From its agents up to members of its senior management, the bank integrates agility and care in listening to customer feedback to further enhance its app, making sure that every interaction leads to a better overall banking experience.

Bedrenets mentions that at this day and age of social media, identifying customer pain points are simple, and that it is just a matter of learning to listen and act on them quickly to address and resolve any concerns.

“I am [literally] sending screenshots of customer complaints to fellow top managers daily, just so everyone is duly aware of customer pain points,” Bedrenets said. “Once the specific complaint is addressed, we also make sure that the same issue will not be experienced by other customers.”

Tonik also utilizes the fastest possible flow of communication across all its teams to address customer issues and concerns and employs tools to effectively alleviate customer pain points.

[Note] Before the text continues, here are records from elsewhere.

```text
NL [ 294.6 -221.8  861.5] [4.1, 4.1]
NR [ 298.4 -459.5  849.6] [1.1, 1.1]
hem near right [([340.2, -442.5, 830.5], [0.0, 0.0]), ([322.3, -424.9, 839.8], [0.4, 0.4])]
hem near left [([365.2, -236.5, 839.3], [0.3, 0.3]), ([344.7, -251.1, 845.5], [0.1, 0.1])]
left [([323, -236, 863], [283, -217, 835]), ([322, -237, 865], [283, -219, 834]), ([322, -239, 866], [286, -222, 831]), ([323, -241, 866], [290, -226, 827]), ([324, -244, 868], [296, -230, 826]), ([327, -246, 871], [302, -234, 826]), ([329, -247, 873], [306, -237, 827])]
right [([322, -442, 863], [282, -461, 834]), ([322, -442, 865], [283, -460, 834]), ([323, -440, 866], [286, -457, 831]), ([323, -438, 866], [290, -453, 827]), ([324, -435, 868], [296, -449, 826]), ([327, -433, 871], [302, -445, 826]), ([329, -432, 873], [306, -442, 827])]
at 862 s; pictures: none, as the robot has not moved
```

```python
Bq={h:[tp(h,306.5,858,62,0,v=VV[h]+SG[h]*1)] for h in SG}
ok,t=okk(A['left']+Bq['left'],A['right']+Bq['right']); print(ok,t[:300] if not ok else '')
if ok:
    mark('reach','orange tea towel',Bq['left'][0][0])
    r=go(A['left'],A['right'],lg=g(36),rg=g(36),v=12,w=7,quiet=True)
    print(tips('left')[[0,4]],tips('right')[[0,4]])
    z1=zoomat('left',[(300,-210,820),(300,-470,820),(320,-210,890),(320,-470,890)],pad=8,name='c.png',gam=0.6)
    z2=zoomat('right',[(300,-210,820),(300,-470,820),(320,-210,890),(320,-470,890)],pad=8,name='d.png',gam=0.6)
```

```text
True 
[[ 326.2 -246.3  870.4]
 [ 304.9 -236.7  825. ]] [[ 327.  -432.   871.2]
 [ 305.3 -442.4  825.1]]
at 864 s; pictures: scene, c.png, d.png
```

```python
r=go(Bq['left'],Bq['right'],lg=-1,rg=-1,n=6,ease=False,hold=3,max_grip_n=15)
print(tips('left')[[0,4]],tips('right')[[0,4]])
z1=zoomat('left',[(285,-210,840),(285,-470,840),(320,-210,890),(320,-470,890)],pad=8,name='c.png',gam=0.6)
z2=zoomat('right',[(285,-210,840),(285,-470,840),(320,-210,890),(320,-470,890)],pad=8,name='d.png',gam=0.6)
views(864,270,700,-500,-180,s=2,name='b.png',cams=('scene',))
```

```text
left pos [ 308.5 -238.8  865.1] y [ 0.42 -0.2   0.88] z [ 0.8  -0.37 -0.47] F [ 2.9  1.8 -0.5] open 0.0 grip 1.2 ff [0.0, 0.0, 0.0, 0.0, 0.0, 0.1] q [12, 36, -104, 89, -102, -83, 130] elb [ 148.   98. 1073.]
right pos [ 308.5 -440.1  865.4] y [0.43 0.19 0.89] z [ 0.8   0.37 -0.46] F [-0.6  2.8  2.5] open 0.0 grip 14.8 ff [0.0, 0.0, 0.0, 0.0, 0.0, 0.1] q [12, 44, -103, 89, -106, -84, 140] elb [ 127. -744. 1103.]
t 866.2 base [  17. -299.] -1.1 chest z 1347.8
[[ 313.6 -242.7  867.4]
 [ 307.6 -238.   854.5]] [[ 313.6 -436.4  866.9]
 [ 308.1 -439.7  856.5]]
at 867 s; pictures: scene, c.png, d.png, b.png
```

“The ‘Voice of Customer’ unit is not a side structure for us, nor is it buried in a deeper level of our organization. We make sure that is very much present in our management committee front and center, as we understand that the more you care about customer experience, the less you will need to care about good sales performance,” Bedrenets added.

The Bangko Sentral ng Pilipinas (BSP)-licensed digital bank also goes the extra mile by proactively informing its customers of both internal and external service improvements, changes, as well as scheduled downtimes, which may affect their app experience. This transparent communication ensures that customers are informed and updated, fostering trust and reliability.

As they continue to revolutionize the digital banking landscape in the Philippines, Tonik Digital Bank invites customers to experience banking that is truly centered around their needs, values, and aspirations.